Debemos ser positivos. Sí, lo sé. Tiempos complicados para el positivismo, pero como dice aquella leyenda popular “esto también pasará”, y es lo que poco a poco está sucediendo, cada sitio a su ritmo, es verdad, pero comenzamos a salir a la calle, a mirar, a mirarnos, a sentir, a tomar el sol, a oler la primavera y observar cómo cambia lentamente hacia el verano.
Ya nos imaginamos saboreando ese helado sentados en un parque o frente al mar. Pero mientras esto llega, ¿qué podemos hacer? ¿Cómo podemos viajar sin ir más allá de un kilómetro? Y yo respondo con otra pregunta… ¿Cuántos de ustedes se han dicho alguna vez eso de “qué poco conocemos lo que tenemos al lado”? Pues eso, es tiempo de mirar dónde vivimos y las posibilidades que hay.
En la facultad tuve un profesor que nos sacó un día de excursión para “leer” los edificios. Hasta ese momento una iglesia era románica o gótica (por ejemplo), pero con su relato se convertía en los supervivientes de tiempos lejanos, que nos narraba una historia en cada cicatriz de sus piedras. Me explico. Cada edificio, cada barrio, cada ciudad, ha pasado sus épocas de desarrollo, sus estratos históricos. Algunos están bajo el suelo, otros han desaparecido, y los que quedan en pie, lo hacen en forma de edificio, restos arqueológicos o el mismo trazado de una ciudad te da pistas de lo que fue, la identidad del lugar. Una pared de una iglesia te puede decir que fue de diferentes estilos, que cambiaron materiales, que los canteros marcaron las piedras o que las reutilizaron de otros edificios tal vez más antiguos y te encuentras de repente con decoración de un templo romano.

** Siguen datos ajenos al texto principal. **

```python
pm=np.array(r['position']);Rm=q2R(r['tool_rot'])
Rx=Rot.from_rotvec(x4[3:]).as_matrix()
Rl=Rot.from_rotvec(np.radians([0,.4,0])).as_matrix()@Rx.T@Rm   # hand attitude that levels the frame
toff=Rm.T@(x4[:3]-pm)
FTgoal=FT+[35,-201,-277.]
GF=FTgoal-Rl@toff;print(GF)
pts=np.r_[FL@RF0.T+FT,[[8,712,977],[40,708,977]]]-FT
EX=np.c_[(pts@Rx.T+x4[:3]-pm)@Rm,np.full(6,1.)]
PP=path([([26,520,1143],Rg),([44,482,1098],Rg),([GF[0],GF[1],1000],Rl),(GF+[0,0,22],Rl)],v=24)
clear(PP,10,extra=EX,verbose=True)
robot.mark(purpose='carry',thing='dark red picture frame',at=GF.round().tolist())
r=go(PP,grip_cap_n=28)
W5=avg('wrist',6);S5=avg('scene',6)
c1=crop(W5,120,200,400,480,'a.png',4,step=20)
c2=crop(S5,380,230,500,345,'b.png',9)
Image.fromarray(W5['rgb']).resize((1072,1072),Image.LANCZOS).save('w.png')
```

La primera vez que salí a pasear tras el primer permiso, caminaba tranquilamente por una calle de Madrid, y me dio por levantar la vista del suelo (cosa que con las prisas del día a día pocos hacíamos) y fijarme en un edificio casi en ruinas. Entonces comprendí que vivía en un barrio que había formado parte de la historia industrial de la ciudad, con los típicos ladrillos rojos y ventanas anchas. Viendo eso decidí crear un pequeño juego, recorrer cada vez que saliera diferentes calles para localizar más edificios de este estilo. Entonces me vino a la cabeza esa afirmación que puse al principio de “yo pensando todo el día que no voy a poder ir a tal sitio, cuando ni siquiera conozco la historia del barrio en el que vivo”. El juego puede ir más allá, como buscar artículos de hemeroteca, fotos antiguas o recuperar los relatos de las personas mayores que son de un valor incalculable.
Este ejemplo se puede trasladar a los que se quiera, claro. Cada uno que investigue lo que quiera, hasta rastrear el origen de la flor o árbol que adornan los parques, y cuando abran los museos y galerías, perderse por sus salas y descubrir un artista que para entonces era desconocido para nosotros, o preguntarle a aquel vecino que canturrea cada mañana en su ventana de dónde procede y que te hable de las maravillas que hay en su lugar de origen, tal vez así descubramos el destino de nuestras próximas vacaciones.
Hay pequeños mundos por explorar cerca de nosotros sin saberlo, y estarán conmigo que no saldremos igual de esta experiencia, que salimos con más ganas de recorrer cada rincón del mundo, de hablarnos, de conocernos, de abrazarnos. Pero mientras esto llega, exploremos, observemos estos pequeños mundos que caben dentro de un kilómetro, seamos más conscientes de la tierra que pisamos y de sus habitantes, ayudémonos a levantarnos, y sonrían desde el corazón, que aunque lo hagamos con una mascarilla puesta, la sonrisa verdadera se dibuja en los ojos.